Plotnya ringkas saja dan berlatar Perang Dunia Pertama. Dua serdadu Inggris, Tom Blake dan Will Schofield mendapat misi amat penting dari sang jendral untuk membatalkan serangan besar pasukan sekutu terhadap Jerman jauh di lini depan sana. Tom dan Will harus berjalan kaki masuk ke wilayah musuh dengan berbagai macam hal dan rintangan yang mereka temui sepanjang perjalanan.
Dengan kisah yang sangat sederhana film ini menampilkan perjalanan dua tokohnya nyaris secara real time (satu waktu tak terputus). Nyaris real time? Jauh sebelum ini, kita semua tahu bahwa sang sineas menggunakan teknik long take yang berkesinambungan sepanjang filmnya. Mendes bisa jadi terinspirasi dari film garapannya sendiri, Spectre (James Bond) yang dalam opening sekuennya menggunakan teknik yang sama di awal filmnya. Filmnya menggunakan teknik long take yang seolah terlihat tak terputus, hanya satu shot, padahal ia memotongnya beberapa kali (2x). Dalam 1917, hebatnya ia menggunakan teknik ini sepanjang filmnya. Tentunya ini adalah teknik yang sangat sangat sulit untuk dilakukan karena tetap saja ia harus melakukan teknik long take sepanjang waktu dan memotongnya dalam beberapa momen.
Bagi penikmat film yang memiliki sedikit pengetahuan tentang teknis produksi, tentu tak sulit melihat di mana potongan-potongan filmnya. Bahkan seringkali mudah terlihat, misalnya menggunakan potongan cut saat layar hitam (masuk ke dalam bunker) atau ketika kamera bergerak secara cepat, hingga transisi halus menggunakan teknik wipe ketika shot melintasi pagar, tiang pancang, tembok, atau badan seseorang. Sineas legendaris, Alfred Hicthcock telah melakukan hal yang sama dalam The Rope (1948) bahkan secara real time sepanjang filmnya. Birdman adalah satu contoh film modern yang menggunakan teknik senada. Sayangnya, 1917 tidaklah real time, ada jeda waktu yang melompat dalam beberapa momen. Beberapa momen melompat ini justru membuat saya sedikit lepas dari kisahnya. Namun, bukan berarti film ini tidak istimewa secara teknis.

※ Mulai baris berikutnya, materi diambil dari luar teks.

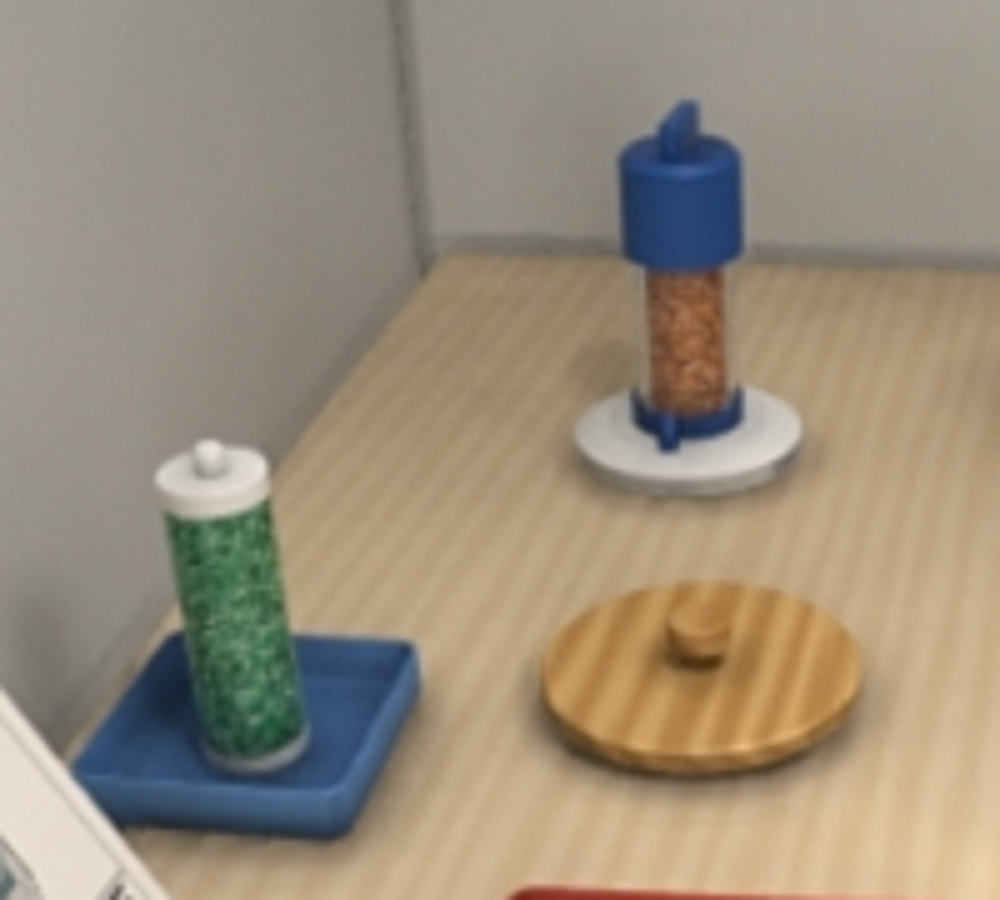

Shot menerus atau teknik long take dalam film ini sungguh sangat istimewa dan bahkan terlihat tak masuk akal untuk dilakukan. Dalam beberapa momen, shot-nya seolah melayang, mampu bergerak fleksibel melewati sungai atau genangan air atau tempat-tempat yang rasanya tak mungkin dilakukan jika kamera dipegang langsung oleh operatornya. Beberapa kali saya berdecak kagum, bagaimana itu bisa dikakukan? Membayangkan untuk membuatnya saja saya tak mampu. Luar biasa sekali. Teknik sinematografi ini didukung pula oleh setting yang sangat memukau, dari bunker, parit yang berisi ratusan prajurit, hutan, kota yang hancur dan luluh lantak oleh bom, hingga padang rumput yang dihujani dengan bom. Aspek sinematografi dan tata artistik (production design) adalah dua aspek kuat yang rasanya bakal 100% meraih Piala Oscar.
Melalui pencapaian istimewa sinematografi dan mise-en-scene-nya, 1917 adalah sebuah perjalanan sinematik yang sangat mengagumkan walau untuk genrenya, kisahnya sendiri tak seheboh pencapaian estetiknya. 1917, sayangnya bukan (the next) Russian Ark (2002) dan Victoria (2015) yang benar-benar menggunakan teknik long take sepanjang filmnya (hanya 1 shot). 1917 adalah sebuah film yang kelak menjadi banyak perbincangan serta menjadi bahan rujukan (referensi), khususnya aspek sinematografi hingga beberapa dekade mendatang. Masih ada celah buat sineas lain untuk melakukan hal ini. Siapa tahu kelak, ada sineas yang berani membuat film superhero hanya menggunakan 1 shot sungguhan? Saya masih menunggu momen ini.